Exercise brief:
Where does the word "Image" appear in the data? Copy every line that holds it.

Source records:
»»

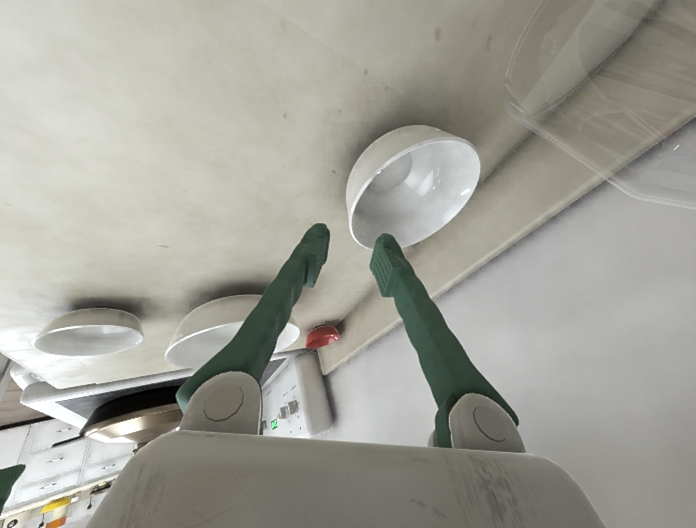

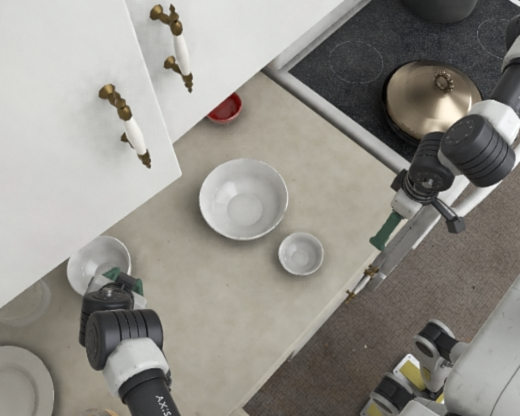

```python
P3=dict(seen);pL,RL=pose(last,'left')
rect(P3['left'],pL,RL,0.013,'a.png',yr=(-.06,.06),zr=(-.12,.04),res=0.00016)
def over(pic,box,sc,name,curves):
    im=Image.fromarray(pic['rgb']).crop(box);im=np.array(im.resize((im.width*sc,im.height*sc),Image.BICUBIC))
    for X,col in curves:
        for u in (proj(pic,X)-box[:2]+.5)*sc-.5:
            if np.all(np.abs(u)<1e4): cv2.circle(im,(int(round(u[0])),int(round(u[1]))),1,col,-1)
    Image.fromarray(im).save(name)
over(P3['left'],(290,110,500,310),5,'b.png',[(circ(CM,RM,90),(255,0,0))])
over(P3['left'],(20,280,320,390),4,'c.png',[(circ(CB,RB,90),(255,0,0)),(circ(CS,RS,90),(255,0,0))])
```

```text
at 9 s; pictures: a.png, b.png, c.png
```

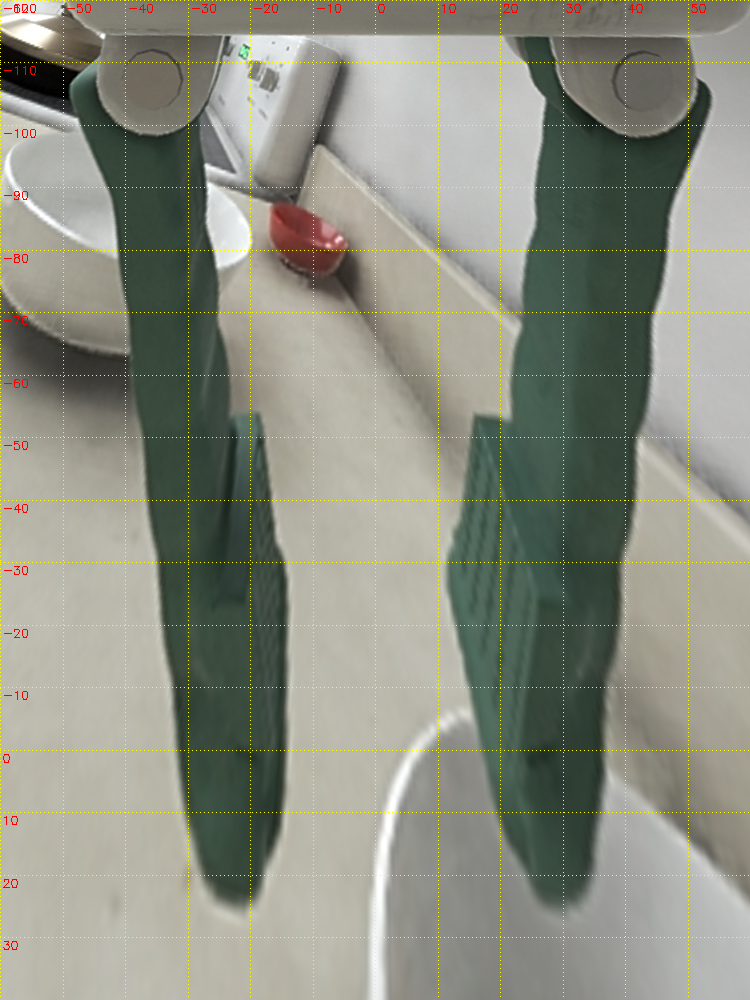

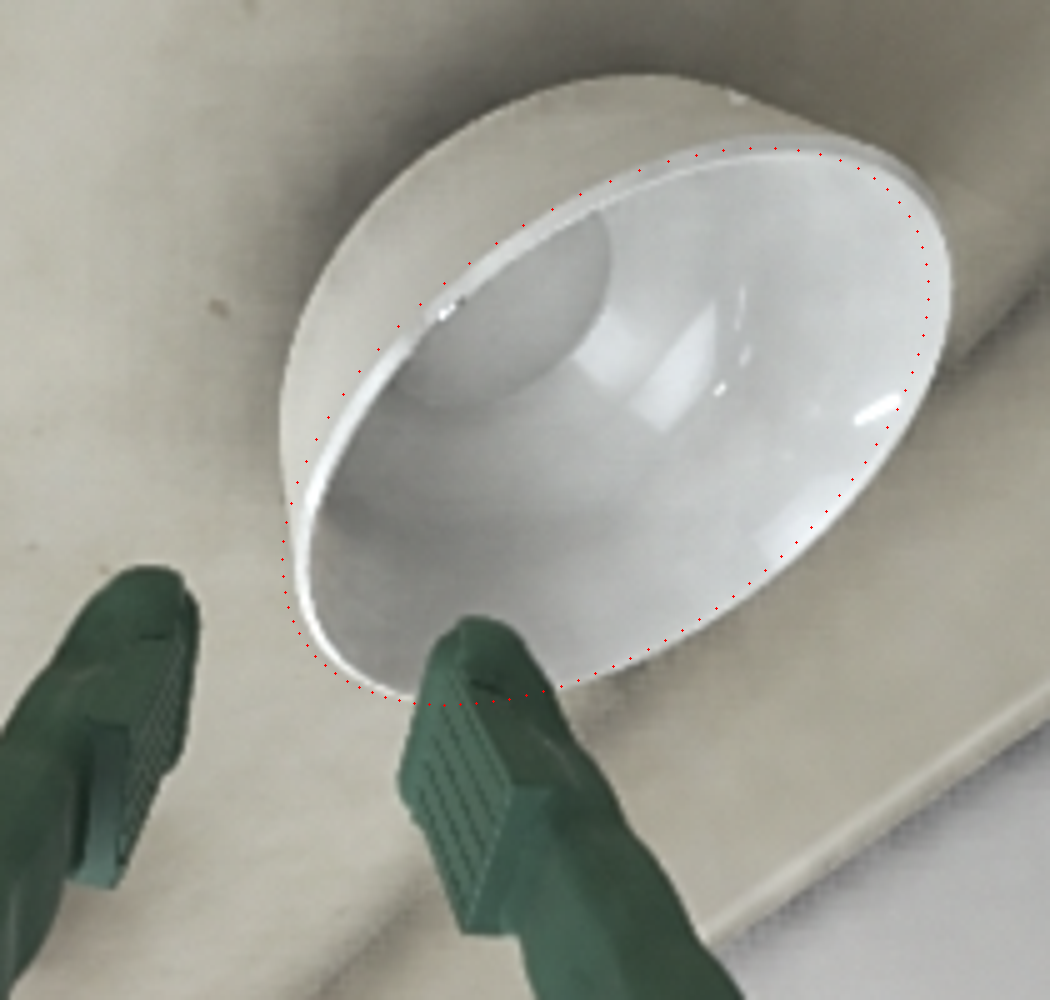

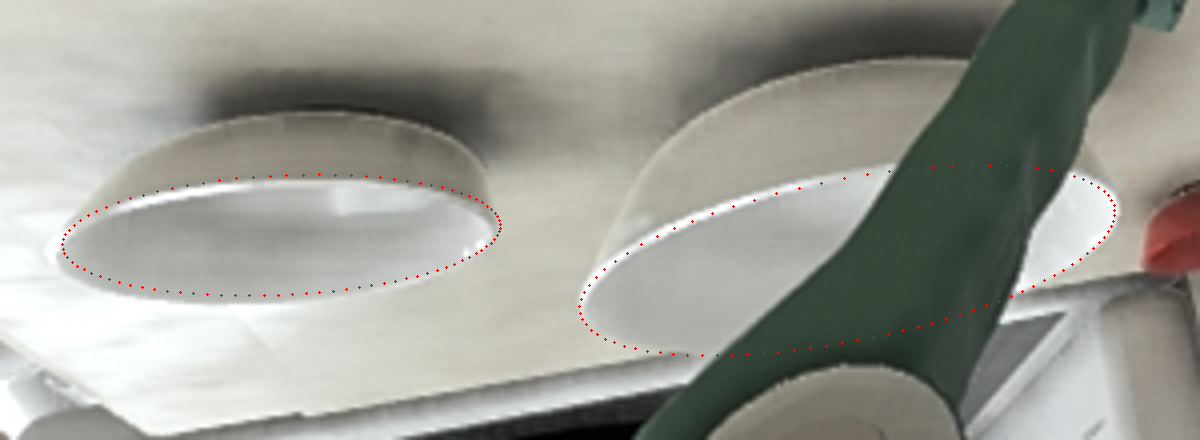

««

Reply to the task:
    im=Image.fromarray(pic['rgb']).crop(box);im=np.array(im.resize((im.width*sc,im.height*sc),Image.BICUBIC))
    Image.fromarray(im).save(name)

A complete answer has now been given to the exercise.